Darbenin, TSK içinde albay ve yarbay düzeyinde bir cunta tarafından, emir komuta zinciri dışında düzenlendiği ortaya çıkıyor. Darbeye karşı olan subaylar emekliye sevk ediliyor; Genelkurmay Başkanı Orgeneral Rüştü Erdelhun rütbeleri sökülerek hapse atılıyor.

Darbe olduğunu duyan en yakın dost bilinenlerin bizlerden cüzaamlıymışız gibi kaçışları, cunta maşalarının babayı götürmek için ne zaman gelecekleri korkusuyla dehşetli bekleyiş... Gerçek dost olduklarını tek gösterenler babamın gençlik arkadaşı, Hürriyet gazetesinin kurucusu Sedat Simavi’nin iki oğlu, Haldun ve Erol Simavi kardeşler... Evin gündelik müdavimlerinin hiç birisinden tıs yok. Annemin şu sözü hiç aklımdan çıkmıyor: “Kızım, kazanım kaynarken, maymunum oynarken...”

Aradan 10 gün geçiyor. Tarih 6 Haziran 1960. Kurban Bayramı’nın ilk günü. Saat 14’ü gösterirken bahçe kapısının önünde bir askeri cip duruyor. Arkasında başka bir askeri araç. Kapı çalınıyor. Önde bir subay. Ardında başkaları. Öndeki subayın  ismi Fahrettin Kartalkaya (bu isim 64 yıldır aklımdan çıkmaz).

Ellerinde babam hakkında tevkif müzekkeresi ve evi arama emri var.

Alt kattan başlayarak evin içi, saatlerce didik didik aranıyor. Duvarlardaki tablolar kaldırılarak arkalarına bakılıyor. Annem dayanamayıp soruyor:”Ne arıyorsunuz?” Cevap:”Gizli paralar, kasalar. Altınlar.”

Sonuçta aradıklarını bulamıyorlar. Diyabet hastası, üstelik de gözleri iyi görmeyen babamı götürüyorlar. Nereye mi? Balmumcu Kışlası’na. Ertesi gün de Dolmabahçe’den hücumbotla Yassıada’ya.

Temmuz ayında bir telefon. “Selim beyi Yassıada’dan hücum botla Dolmabahçe’ye getirdiler. Mide kanaması geçirmiş. Kasımpaşa Deniz Hastanesi’ne kaldırdılar.”

Özel izinle babamı görmeye gidiş. Sağ mı, ölü mü bulacağımızı bilememenin çaresizliği... Hasta yatağında bizi teselli etmeye çalışması... Günler sonra, iyileşti, tanısıyla Yassıada’ya geri götürülüşü...

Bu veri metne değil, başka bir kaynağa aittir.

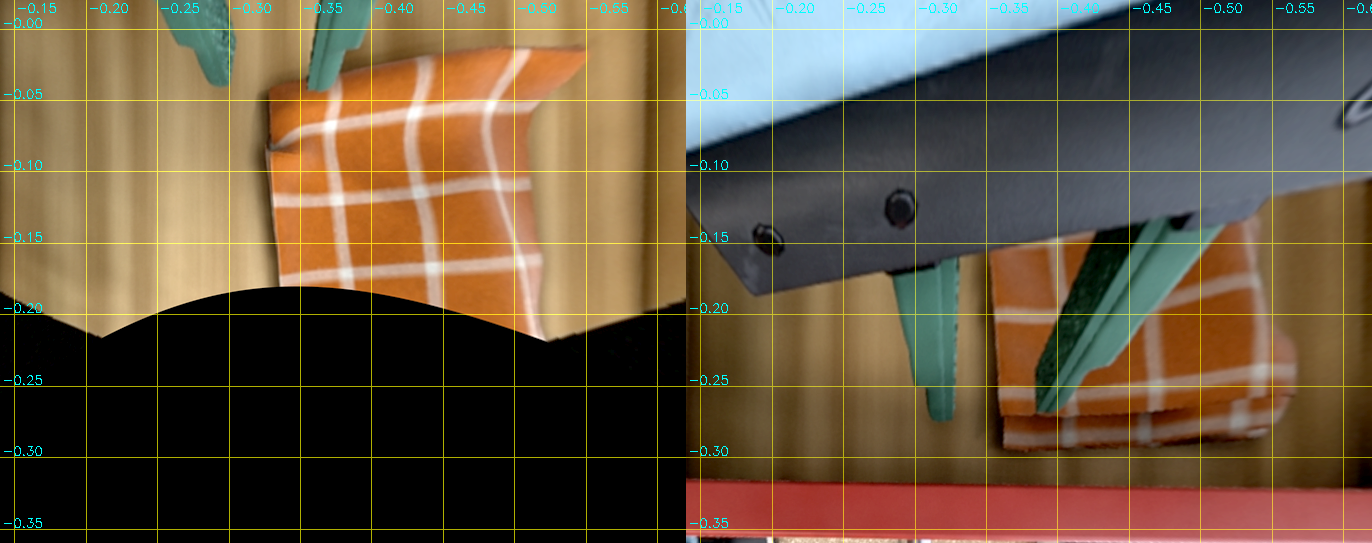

Yassıada’da kurulan askeri mahkemede bir yıl kadar süren yargılanma. Başbakan Adnan Menderes, Dışişleri Bakanı Fatin Rüştü Zorlu ve Maliye Bakanı Hasan Polatkan’ın dar ağacına çekilerek idam edilmeleri... Hele de intihar girişiminde bulunan Menderes’i, sırf idam etme zevkini tadabilmek için  ölümden kurtarmaları... Babamın “Haksız ihtikar”dan (vurgun, haksız kazanç) beraat ederken Anayasa’yı ihlal suçundan Kayseri Cezaevi’nde 4 yıl iki ay hapse mahkum edilişi. Burada bir parantez açayım. O dönem yürürlükte olan Türkiye Cumhuriyeti Anayasası’nı askeri darbe düzenleyerek ihlal eden cuntacılar  kendi kurdukları mahkemede Anayasası’yı ihlal suçundan insanları mahkum ediyorlar. Ne oksimoron ama... Parantezi kapatıyorum.

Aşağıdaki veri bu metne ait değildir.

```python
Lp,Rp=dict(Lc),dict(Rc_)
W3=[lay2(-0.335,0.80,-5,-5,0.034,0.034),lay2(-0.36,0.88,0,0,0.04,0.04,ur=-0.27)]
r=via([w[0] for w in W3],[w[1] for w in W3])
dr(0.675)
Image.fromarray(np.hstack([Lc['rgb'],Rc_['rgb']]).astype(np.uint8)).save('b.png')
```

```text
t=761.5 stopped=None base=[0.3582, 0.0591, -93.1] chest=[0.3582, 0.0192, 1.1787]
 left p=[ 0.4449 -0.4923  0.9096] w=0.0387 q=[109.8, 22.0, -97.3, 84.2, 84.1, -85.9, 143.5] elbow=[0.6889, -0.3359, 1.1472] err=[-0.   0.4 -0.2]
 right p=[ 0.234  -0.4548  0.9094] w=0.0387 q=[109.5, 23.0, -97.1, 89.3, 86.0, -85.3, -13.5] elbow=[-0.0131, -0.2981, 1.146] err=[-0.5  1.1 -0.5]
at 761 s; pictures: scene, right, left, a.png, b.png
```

Üç ay sonra da Adli Tıp raporuyla cezaevinden tahliye olması. Evine dönüşünde artık iki gözünün de görme duyusunu tamamıyla kaybetmiş oluşu...Bu süreç boyunca, sahibi olduğu Son Posta gazetesinin ağır kan kaybına uğraması... Eylül 1962’de gazetenin kapılarının sonsuza kadar kapanması...

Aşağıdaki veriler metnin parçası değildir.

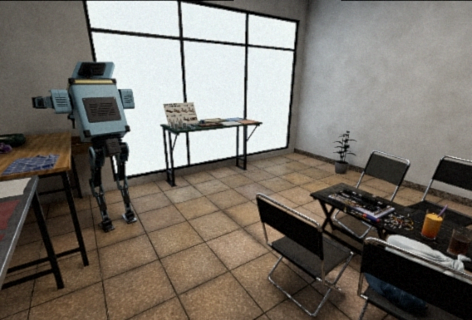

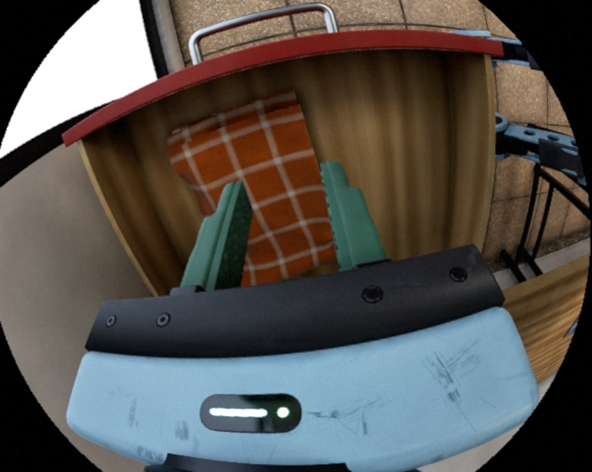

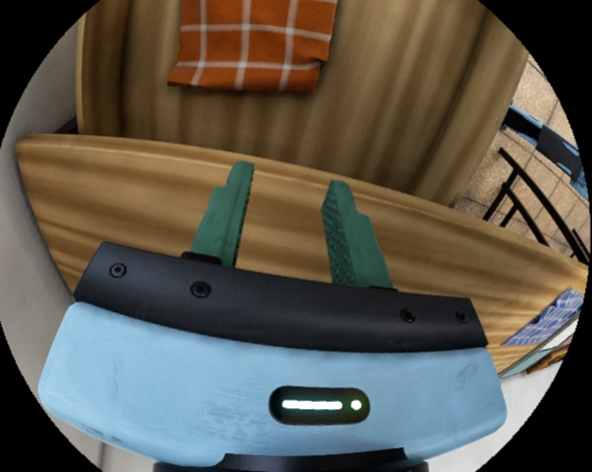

Bugün 64 yıl geriye gidip sizlerle bu 27 Mayıs anımı paylaşmak istedim. Askeri darbelerin nasıl insanlık dışı olayların yaşanmasına neden olduğunu, koca bir ülkenin  ve milletin başına nasıl felaketler açabildiğini, Türkiye’yi bugünkü sisli, baskı ortamına sürüklediğini sizlere hatırlatmayı amaçladım. Demokrasiye inanıyorsak, sadece kendi çıkarına hizmet edecek hakeme ihtiyaç duymadığımızın bilincinde olmalıyız. Hakemin kendisi şike yapıp bizleri bu duruma düşürdü. Biz siviller, sorunlarımızı öyle ya da böyle, düşe kalka çözeriz.  Bu ülkede bir daha asla askeri darbe yaşanmaması dileğiyle!